Watching the World: Macro e-conomics

Aug. 21, 2000
There was a common thread running through the various presentations made at one of the first e-commerce conferences held specifically for the oil and gas industry last year in London: definition.

There was a common thread running through the various presentations made at one of the first e-commerce conferences held specifically for the oil and gas industry last year in London: definition. Speakers, almost to a man, chose to hang their talks on e-commerce off a concise characterization of the term. Yet the upshot, at the end of the event, was that the industry as a whole seemed no nearer getting to the heart of the matter.

Definition was sorely needed in 1999, without a doubt. One needs only look at the differing success the oil industry has enjoyed applying the protean concept of e-commerce to procurement and retailing to see that a carefully phrased mission statement can be more useful than some cynics readily admit.

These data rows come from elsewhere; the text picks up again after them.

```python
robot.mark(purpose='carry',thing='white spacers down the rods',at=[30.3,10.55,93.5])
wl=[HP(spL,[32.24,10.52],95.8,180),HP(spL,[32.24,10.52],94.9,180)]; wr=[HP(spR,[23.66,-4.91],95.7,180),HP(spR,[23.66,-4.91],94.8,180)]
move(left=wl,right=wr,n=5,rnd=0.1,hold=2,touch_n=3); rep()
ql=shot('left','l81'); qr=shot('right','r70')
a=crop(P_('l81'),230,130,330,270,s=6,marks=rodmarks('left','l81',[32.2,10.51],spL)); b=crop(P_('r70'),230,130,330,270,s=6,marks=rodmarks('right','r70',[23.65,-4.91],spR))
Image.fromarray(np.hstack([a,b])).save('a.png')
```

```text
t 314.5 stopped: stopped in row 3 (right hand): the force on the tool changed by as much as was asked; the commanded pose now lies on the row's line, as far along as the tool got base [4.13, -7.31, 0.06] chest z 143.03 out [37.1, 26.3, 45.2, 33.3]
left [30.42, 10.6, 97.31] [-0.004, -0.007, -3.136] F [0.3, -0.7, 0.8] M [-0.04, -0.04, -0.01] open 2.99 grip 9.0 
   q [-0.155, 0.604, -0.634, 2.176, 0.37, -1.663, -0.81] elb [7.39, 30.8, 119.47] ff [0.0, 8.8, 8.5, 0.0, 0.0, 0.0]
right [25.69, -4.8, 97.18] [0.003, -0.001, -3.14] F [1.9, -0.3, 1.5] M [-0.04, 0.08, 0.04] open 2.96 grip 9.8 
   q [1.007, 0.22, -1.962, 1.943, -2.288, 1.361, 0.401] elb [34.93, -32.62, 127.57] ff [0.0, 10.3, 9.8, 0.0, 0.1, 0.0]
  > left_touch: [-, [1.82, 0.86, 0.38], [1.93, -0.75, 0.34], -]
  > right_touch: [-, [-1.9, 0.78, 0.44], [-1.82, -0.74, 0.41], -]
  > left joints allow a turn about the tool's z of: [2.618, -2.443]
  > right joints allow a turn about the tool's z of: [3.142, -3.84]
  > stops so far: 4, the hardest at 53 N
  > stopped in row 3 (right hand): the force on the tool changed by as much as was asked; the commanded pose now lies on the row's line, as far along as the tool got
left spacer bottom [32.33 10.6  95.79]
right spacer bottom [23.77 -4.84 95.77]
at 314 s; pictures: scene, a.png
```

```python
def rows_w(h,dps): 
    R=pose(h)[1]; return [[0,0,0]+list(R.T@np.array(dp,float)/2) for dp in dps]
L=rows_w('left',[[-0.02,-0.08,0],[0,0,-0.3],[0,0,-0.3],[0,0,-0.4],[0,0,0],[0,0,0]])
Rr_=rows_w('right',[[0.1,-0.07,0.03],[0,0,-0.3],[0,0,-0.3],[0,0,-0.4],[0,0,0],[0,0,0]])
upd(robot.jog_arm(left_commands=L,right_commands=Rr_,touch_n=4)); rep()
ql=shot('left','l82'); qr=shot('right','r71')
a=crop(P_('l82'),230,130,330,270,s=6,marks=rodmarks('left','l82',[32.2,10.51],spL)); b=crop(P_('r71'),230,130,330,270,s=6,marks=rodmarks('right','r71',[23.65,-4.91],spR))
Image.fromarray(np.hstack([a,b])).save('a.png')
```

From the earliest data transfer hubs, such as the Secure Oil Information Link pioneered by seven Norwegian North Sea operators in late 1998, the cost-savings benefits to procurement has been the main attraction of e-commerce to the oil industry. Judging by Shell Oil Co.'s joint venture entry with software giant SAP into the business-to-business (B2B) arena, Commerce One-which in recent weeks clinched contracts to "supply technology" to virtual marketplaces in the mining, metals, and utilities sectors-the industrial appeal is universal.

Bankable business model

According to a Banc of America Securities LLC report published earlier this year, the global oil industry-with its "high vertical integration, supplier fragmentation, and massive annual spend"-is on more "fertile ground" than others in growing its e-commerce interests. The report authors suggest B2B will cut some 15% out of sector costs and drive up earnings "3-10% on a run-rate basis."

Company-by-company, things look as bullish, with BP, for one, according to an Arthur D. Little Inc. study, targeting $200 million/year in savings by purchasing "basic catalog items" over the internet-a small, but symbolic, sum.

If the oil industry has been slower to harness e-commerce for retailing, it may be the fault of a traditional business model that has always concentrated on "selling the output of refineries rather than on providing solutions to customer needs," offers report co-author Christopher Ross. With e-commerce's potential of reshaping the "entire structure of the downstream industry" for the better commercially, though, this shortcoming will soon be a thing of the past.

Continental shift

Oil companies are not alone in agonizing over the future of e-commerce. The European Commission gave its first approval to a B2B virtual marketplace-a JV between US aerospace groups United Technologies Corp. and Honeywell International Inc. called MyAircraft.com -only last week, along with the caveat that this go-ahead could not be read as throwing open the door to any like-minded e-commerce venture.

Knowing that B2B will make up, by one reported estimate, 80% of all e-commerce by 2005, but attentive to the widely voiced concern that anticompetitive cartels could spring from such free marketplaces, the EC is treading carefully. Still, on Aug. 11, the commission cleared the way for eight major European and US banks to create a worldwide network called Identrus to check electronic signatures and "other aspects related to e-commerce transactions."

Given the speed at which B2B is expanding, the next wave would be better gauged by defining what it isn't, rather than what it is.